Estos días he recordado la plaza de Piccadilly Gardens, y las paradas de autobús que compartía con jóvenes españoles emigrados, con talludos hinchas del City, con sijs en sudadera y con mujeres cubiertas con niqab. Recuerdo las casas de amigos en Fallowfield, en Whalley Range, en Didsbury, en Chorlton; los mismos barrios donde las fuerzas de seguridad británicas han estado efectuando registros y deteniendo a sospechosos. Recuerdo el Arndale, el centro comercial erigido tras la destrucción que causó una bomba del IRA en pleno centro de Mánchester en 1996; y también el fallido plan yihadista de 2009 para volver a destruirlo, esta vez sin aviso y con centenares de personas en su interior.

Recuerdo la extraña sensación de seguridad que impregnaba todos estos lugares, o al menos la que yo siempre sentí en aquella ciudad. Una sensación derivada del sentimiento de comunidad y pertenencia del que siempre han hecho gala los mancunians.

Y recuerdo el Manchester Arena.

Pero lo que mejor recuerdo de Mánchester son los estudiantes que tuve en la universidad. Es extraño: por edad, estaba más cerca de ellos que de la mayoría de compañeros del claustro. Y, sin embargo, era difícil no verlos como niños. O como niñas, porque, como sucede en todos los grados de Humanidades, la inmensa mayoría de mis estudiantes eran chicas.

Buenas chicas; estudiantes aplicadas y curiosas. Chicas de primero que tenían miedo a levantar la mano aunque tú sabías que ellas sabían la respuesta; y que cuando por fin hablaban se cubrían la boca para que no se les vieran los brackets.
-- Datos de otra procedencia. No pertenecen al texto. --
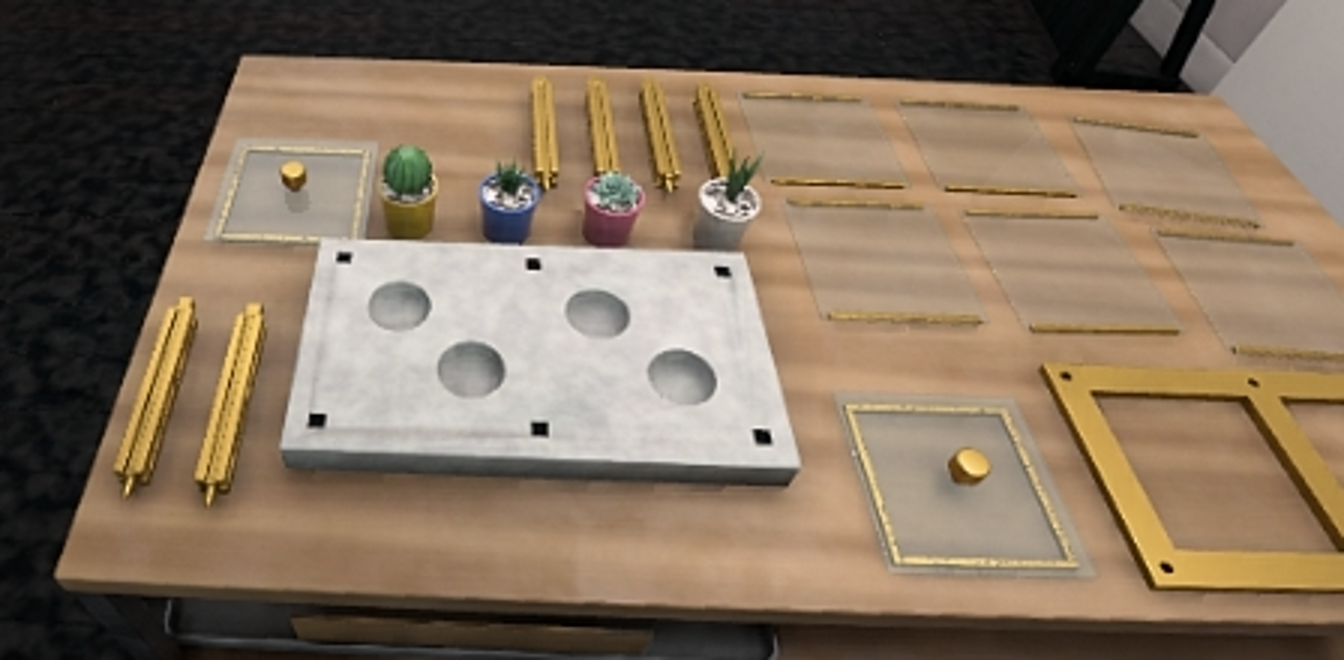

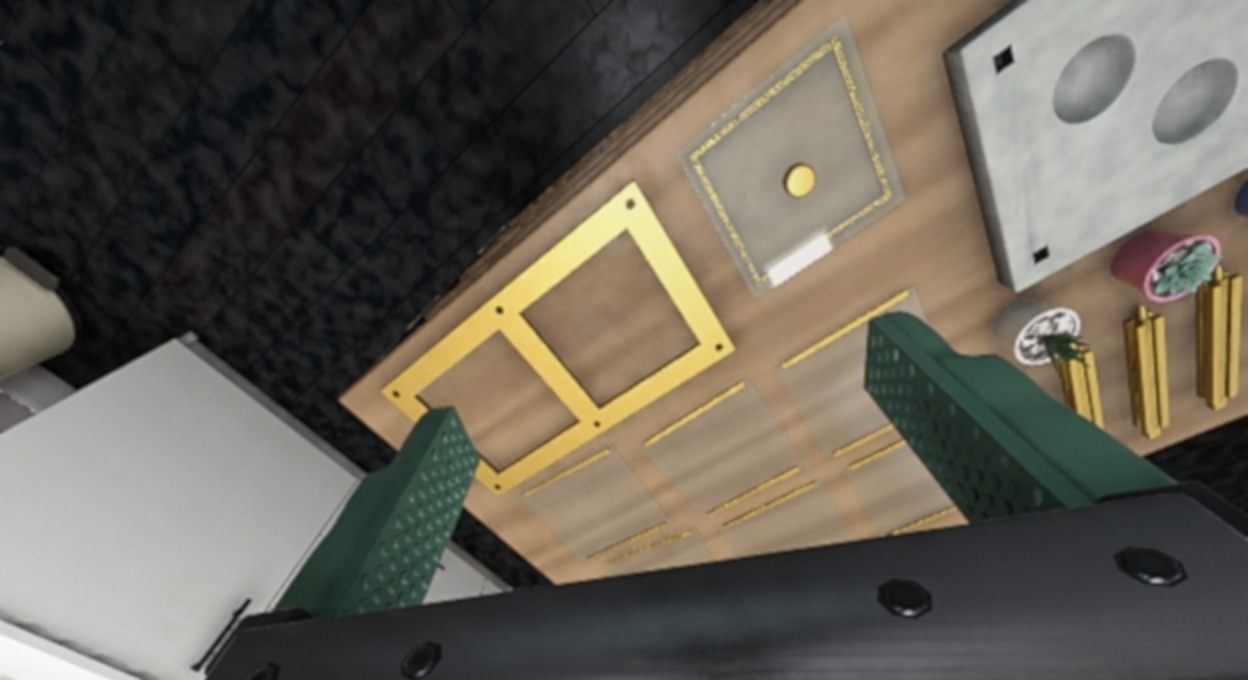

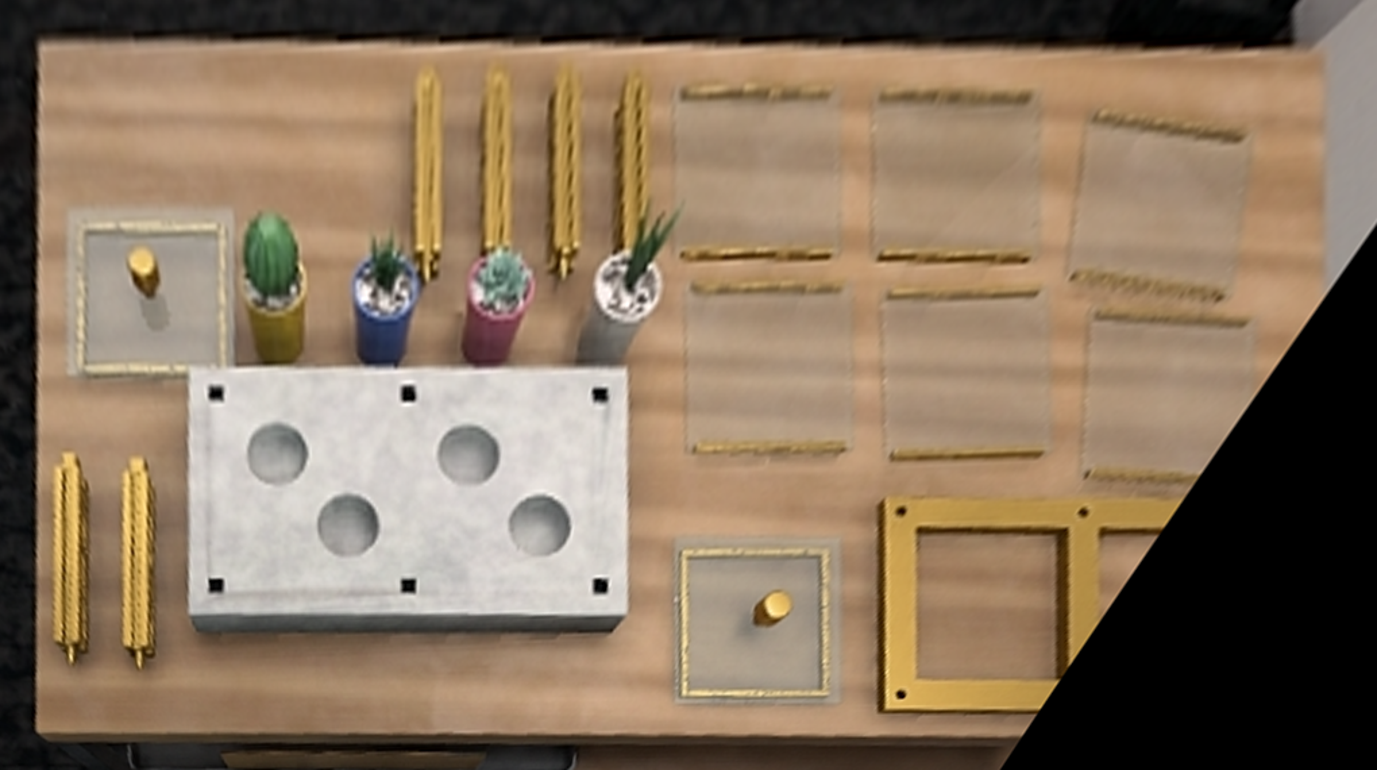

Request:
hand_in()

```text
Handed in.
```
Chicas que una mañana de pronto entraban en el aula oliendo a cigarros y a alcohol y con cara de circunstancias, y tú dejabas que se sentaran al fondo y no decías nada cuando empezaban a dar cabezadas. O a las que una tarde veías en la parada del bus besándose con un compañero, y al día siguiente esforzándose por no mirarlo durante la clase.

Chicas de segundo que te pedían consejo acerca de qué universidad española debían escoger para su Erasmus. Chicas que te preguntaban cómo era Madrid, y cómo era Barcelona, y qué se puede hacer en Alcalá de Henares. O chicas de cuarto que ya habían leído los libros que les recomendabas, que te decían que tu lectura de Crónica del desamor estaba completamente equivocada. Chicas que te trataban con la displicencia de quienes ya se sienten un poco mayores para esto de la uni, y tú a veces te cabreabas y a veces sonreías.

Pensé en ellas la noche del lunes, cuando empezaron a saltar tuits señalando que algo había sucedido después de un concierto en el Manchester Arena. Era difícil imaginar que alguno de mis antiguos compañeros del claustro estuviese en un concierto de pop adolescente; pero quién sabía con las estudiantes. Quizá habían llevado a una hermana pequeña al concierto. O quizá habían ido como despedida de su adolescencia. O quizá habían estado de fiesta por el centro y pasaron delante del Manchester Arena, de camino al siguiente bar.

O quizá es que era fácil imaginarlas, en versión embrionaria, en cualquiera de las niñas cuyos testimonios empezaron a recabar los periodistas.

Ahora pienso en el hecho de que el suicida de Mánchester tuviera 22 años, la misma edad que mis antiguas estudiantes de cuarto de carrera. Y pienso en que creció en Fallowfield, el mismo barrio cercano al campus donde vivían (donde viven) la mayoría de nuestros estudiantes. Y pienso en el piso que alquiló en Granby Row la noche antes del atentado; la misma calle que recorrí todos los días durante dos años de vuelta a casa.

Me pregunto por esa terrible geometría. Y luego me hago cargo de la estupidez y la maldad que llevan a alguien a hacer algo así; y pienso en si hay algo que pueda hacer un profesor para combatirlas. A veces creo que no.

Pero, sobre todo, pienso en las chicas que ya no tendrán la oportunidad de llegar a clase con resaca. Las que no tendrán ocasión de susurrar al compañero de al lado que no se están enterando de nada. Las que no se detendrán un instante tras descubrir algo nuevo acerca de sí mismas entre las páginas de una novela. Las que ya nunca besarán a alguien, violentamente enamoradas, en la parada del bus frente a la facultad.

En primavera es habitual citar el comienzo de La tierra baldía: “Abril es el mes más cruel, hace brotar/ lilas en tierra muerta”. Pero los versos más abisales del poema son otros, precisamente los que me han estado dando vueltas desde la madrugada del lunes:

So many

I had not thought death had undone so many.